For functional language (advice, suggestions, requests)

PPP is especially well-suited to functional language because the context (why you would use this language) is easy to establish in the lead-in. The presentation shows the range of exponents from formal to informal. Controlled practice drills the most important exponents. The production stage is a role play that replicates the communicative situation.

For lower-level students

Keep the presentation very short and the context very clear. Use pictures or simple situations on the board. In controlled practice, choral drilling is especially important at lower levels — it allows students to hear the correct form many times before producing individually. The production stage may be quite structured — sentence completion rather than open discussion.

When PPP feels too teacher-led

Make the presentation inductive: show the examples and ask students to notice the pattern rather than explaining the rule. Ask students to formulate the rule themselves (as in the grammar discovery framework) and then refine it. This version of PPP is sometimes called P(discovery)PP and retains the structure of PPP while giving students more analytical agency.

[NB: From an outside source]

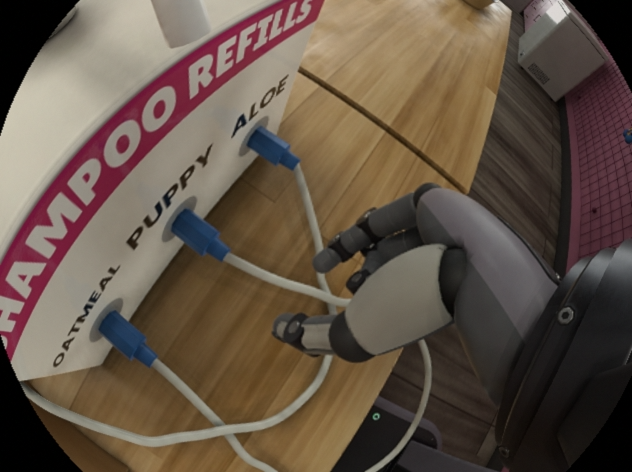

Frequently asked questions
Is PPP outdated? I have heard it is old-fashioned.
PPP has been criticised heavily in academic ELT literature since the 1990s — particularly for assuming that language acquisition is a linear process (learn it, practise it, use it) when research suggests acquisition is messier and more unpredictable. These are valid criticisms. However, PPP remains effective in many contexts — especially in large classes, with lower-level students, for teaching grammar and functional language, and in contexts where the teacher needs a clear and predictable lesson structure. The criticism applies most strongly to PPP used exclusively, without variety, over long periods. As one framework among several, used where it fits best, PPP remains a sound and useful approach.
How is PPP different from the grammar discovery framework?
Both teach grammar, but in opposite directions. PPP is deductive: the teacher presents the rule (or the language in context), and students practise and apply it. Grammar discovery is inductive: students analyse examples and derive the rule themselves. PPP is faster and more teacher-controlled; grammar discovery is slower and more student-centred. PPP works better for lower-level students and more complex forms; grammar discovery works better for intermediate and advanced students and for forms with a clear discoverable pattern. Both approaches reach the same controlled and free practice stages — only the presentation differs.
What if students already know the target language?
Use TTT (Test-Teach-Test) instead — it diagnoses what students actually know before teaching and addresses only the gaps. If you discover mid-lesson that students already control the target language well, skip or compress the controlled practice and move quickly to the production stage, where you can work on more complex or nuanced uses of the language.
How long should the presentation stage be?
As short as possible while being complete. For most language points, 8–10 minutes is enough. The temptation to extend the presentation — to be thorough, to answer every possible question, to ensure students have understood every nuance before practising — is the most common cause of poor PPP lessons. Students learn more from practising and making errors than from listening to a longer explanation. Present the essentials, then practise.
What this framework is not

This is not an argument that PPP is the best or only framework. It is one framework among the fifteen on this site, each suited to different purposes. PPP works best when presenting new language to lower and intermediate levels, when the target language has a clear form and a clear communicative function, and when the class benefits from structure and predictability. It works less well for advanced learners, for recycling language students have partially acquired, or for developing the kind of fluency that emerges from genuine communicative pressure. Know when to use it — and when to reach for something else.